Kemudian saya bertanya, apakah semua teman-temanmu sama denganmu? Tanpa “pengawalan” bisa lolos? Dia tidak secara eksplisit menjawabnya kecuali hanya berteori bahwa apabila terjadi Warving, kesalahan utama karena orang tua yang bersangkutan memang kaya atau di kaya-kayakan.kesalahan kedua karena orang tua tidak percaya dengan persiapan anak dan yang ke tiga orang tua sudah tersugesti dengan Jer Basuki Mawa Bea. Untuk berhasil harus ada biaya. Ketiga kesalahan orang tua inilah yang dimanfaatkan beberapa oknum untuk mengeruk keuntungan dari celah yang ada. Ketika saya pancing dengan satu pertanyaan, lebih banyak mana si kaya dan si biasa saja? Jawabnya tegas:Yang seperti saya hanya beberapa saja.

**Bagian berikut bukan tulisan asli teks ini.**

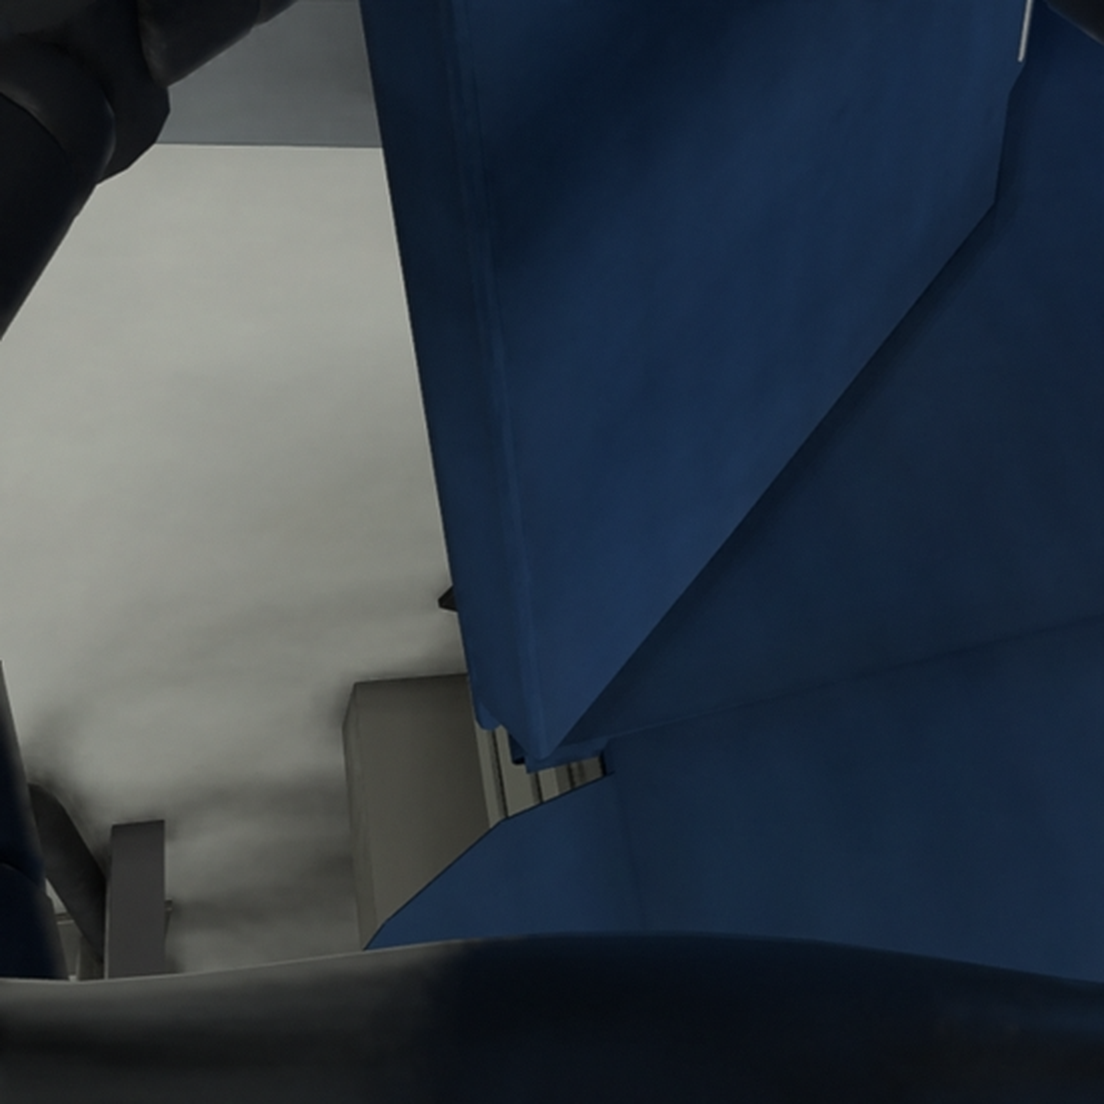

Mungkin karena saya merasa ada kedekatandengannya, untuk yang terakhir saya ingin mengetahui suka duka selama di SPN. Banyak cerita-cerita menarik yang sayang untuk dilewatkan begitu saja. Tetapi karena harus “Off The Record” sesuai permintaannya, maka saya tidak mungkin untuk mengeksposenya.Namun secara garis besar saya bisa menarik kesimpulan bahwa dimanapun Sekolah (Sekolah Ikatan Dinas, Sekolah Polisi, Sekolah Reguler, Sekolah khusus) selalu melibatkan Murid dan Guru. Artinya dimanapun sekolah selalu ada murid yang nakal tetapi banyak juga yang baik. Ada Guru yang baik ada yang kurang baik. Namanya juga manusia.
Kesimpulan dari tulisan ini adalah, menjadi Polisi haruslah memenuhi syarat yang diminta. Bila persyaratan dipenuhi, maka tak diperlukan lagi calo warving. Tetapi bila persyaratan tak terpenuhi jangan memaksakan diri untuk mencari pengawal. Lebih baik menunda satu tahun lagi dengan persiapan yang lebih baik. Jika dengan uang pelicin bisa menjadikan lolos, dikhawatirkan kelak akan menjadi Polisi yang licin pula.